金田法務大臣の不信任決議案を否決した政府与党は、今日19日の衆院法務委員会で「共謀罪」(テロ等準備罪)法案の採決を強行しようとしています。
共謀罪法案は話し合うだけで処罰ができるという思想・言論処罰法です。電話やメールの盗聴、スパイや協力者による密告など市民への監視・管理も強められます。
「一般市民は大丈夫」と政府は言いますが、「組織的犯罪集団」の定義は捜査機関の恣意的な判断に委ねられます。
共謀罪の創設にはこうした問題や危険性が指摘され、国会では、これまでに3度も廃案になりました。
監視が強まり、権力が内心に踏み込んでくるのを黙って認めるわけにはいきません。
まさに21世紀の治安維持法、話し合うだけで罪になる法案は何としても廃案にしようではありませんか。
衆院法務委員会の強行採決に対し、平和フォーラムでは、19日全国同時アクションを呼びかけています。
長野地区護憲連合では、夕方、JR長野駅前で街頭行動を計画しています。
ココが危険!共謀罪法案
話し合うだけで罪に。一般市民も捜査機関の判断次第
政府は、共謀罪の取り締まり対象を277の犯罪に限定し、かつ、成立要件に「合意」に加えて実行のための「準備行為」も盛り込んだから、処罰対象は「組織的犯罪集団」に限定され、「一般人は対象にならない」と強弁しますが、全くのゴマカシです。
法案には、一般人と組織的犯罪集団を区別する規定はありません。
捜査機関が判断すれば一般人も組織的犯罪集団にされてしまいます。恣意的な運用の余地を際限なく残しているのです。
適用対象となる「合意」も全く規定がなく、SNSや目配せでも共謀が成立してしまうのです。
「準備行為」の判断も警察の判断に委ねられます。
「話し合うだけで罪になる」根本の問題は何一つ解消されていません。思想・信条の自由、内心の自由を蹂躙する思想・言論処罰法に他なりません。
日常の電話やメールも監視の対象に
この法案のもう一つの危険性は警察の捜査権限が際限なく拡大することです。
共謀罪は人と人との意思の合致によって成立します。

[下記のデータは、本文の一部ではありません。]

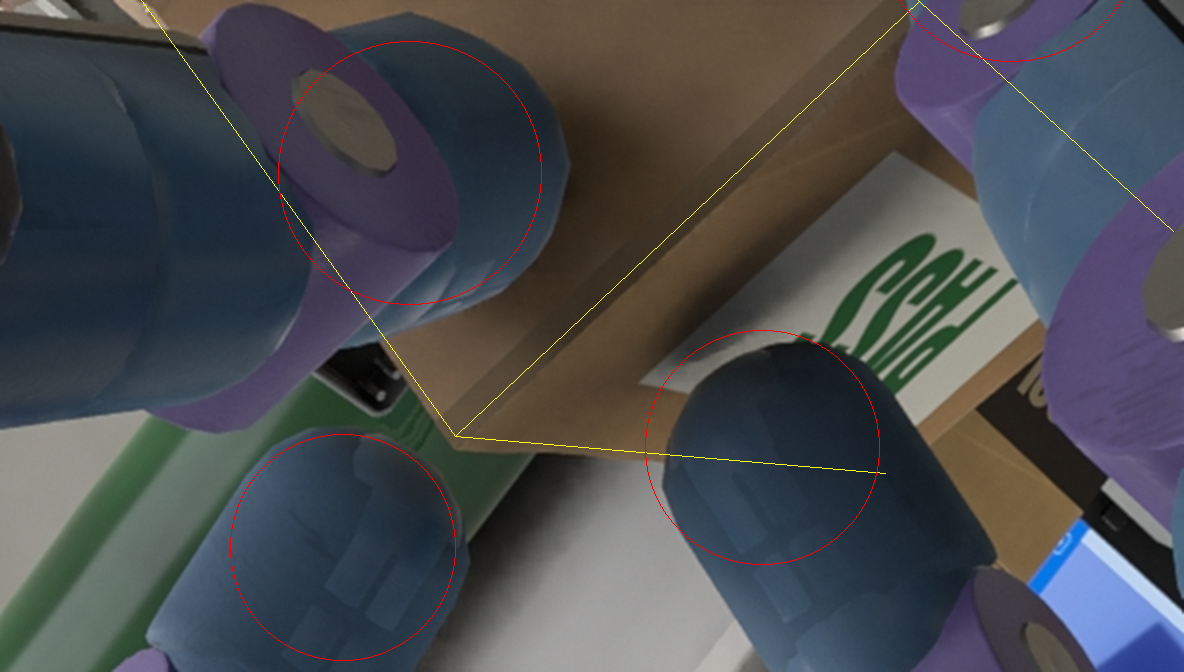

従って、会話、電話、メールなど日常的に市民のプライバシーに立ち入って監視するような捜査が行われる可能性があり、監視社会をもたらすことになります。
また、スパイや協力者の密告も奨励されることになります。
金田法務大臣は、「共謀罪を通信傍受の対象とすることは将来の検討課題」と述べました。警察が市民生活のすべてを監視しようとする監視社会が目の前に来ているのです。
国際条約の締結やテロ対策はゴマカシ
政府は、国際組織犯罪防止条約の締結のために必要な立法措置を強調しますが、この国際条約は麻薬などマフィアによる経済犯罪への対策として作られたもので、しかも「自国の国内法の原則に従って、必要な措置をとる」とされていますから、日本国憲法の範囲で対応すればよいのです。

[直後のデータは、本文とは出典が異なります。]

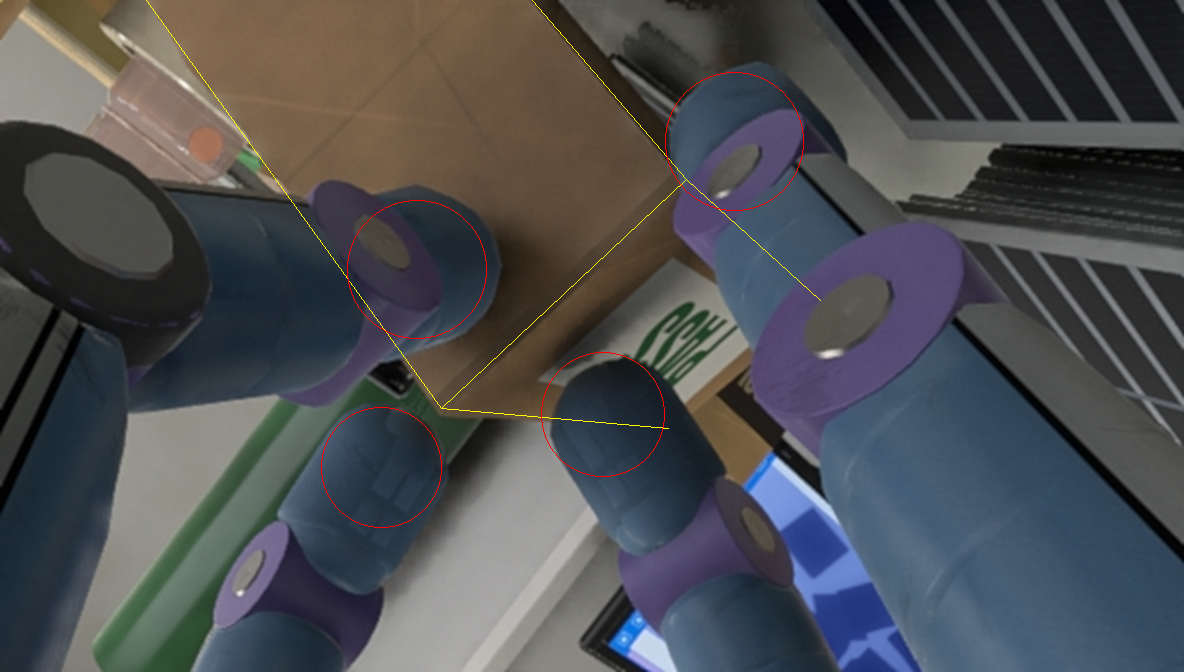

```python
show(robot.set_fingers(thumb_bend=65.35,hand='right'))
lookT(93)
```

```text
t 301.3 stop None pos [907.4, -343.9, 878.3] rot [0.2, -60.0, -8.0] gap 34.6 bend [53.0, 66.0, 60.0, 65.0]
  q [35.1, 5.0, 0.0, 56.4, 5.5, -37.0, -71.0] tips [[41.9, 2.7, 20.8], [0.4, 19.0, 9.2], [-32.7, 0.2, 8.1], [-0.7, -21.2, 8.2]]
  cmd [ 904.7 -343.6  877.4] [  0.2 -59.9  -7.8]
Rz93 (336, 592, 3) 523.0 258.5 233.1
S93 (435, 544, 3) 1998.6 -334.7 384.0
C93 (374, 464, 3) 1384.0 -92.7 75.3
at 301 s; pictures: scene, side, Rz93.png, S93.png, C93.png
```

また、「テロ対策のために必要」としますが、法案の原案には「テロ」という言葉は一つも入っていませんでした。
慌てて「テロリズム集団その他」を入れ込みましたが、テロ対策のための条文は一つもありません。むしろ、「その他」の規定により適法な団体も犯罪集団とされる危険性を残しているのです。
テロ対策では13の主要テロ関連国際条約があり、これらに対応する国内法の整備はすべて終わっています。
テロ対策は市民の恐怖心をあおる方便で口実に過ぎません。
狙いは政府に異議申し立てをする市民を監視することにあるのです。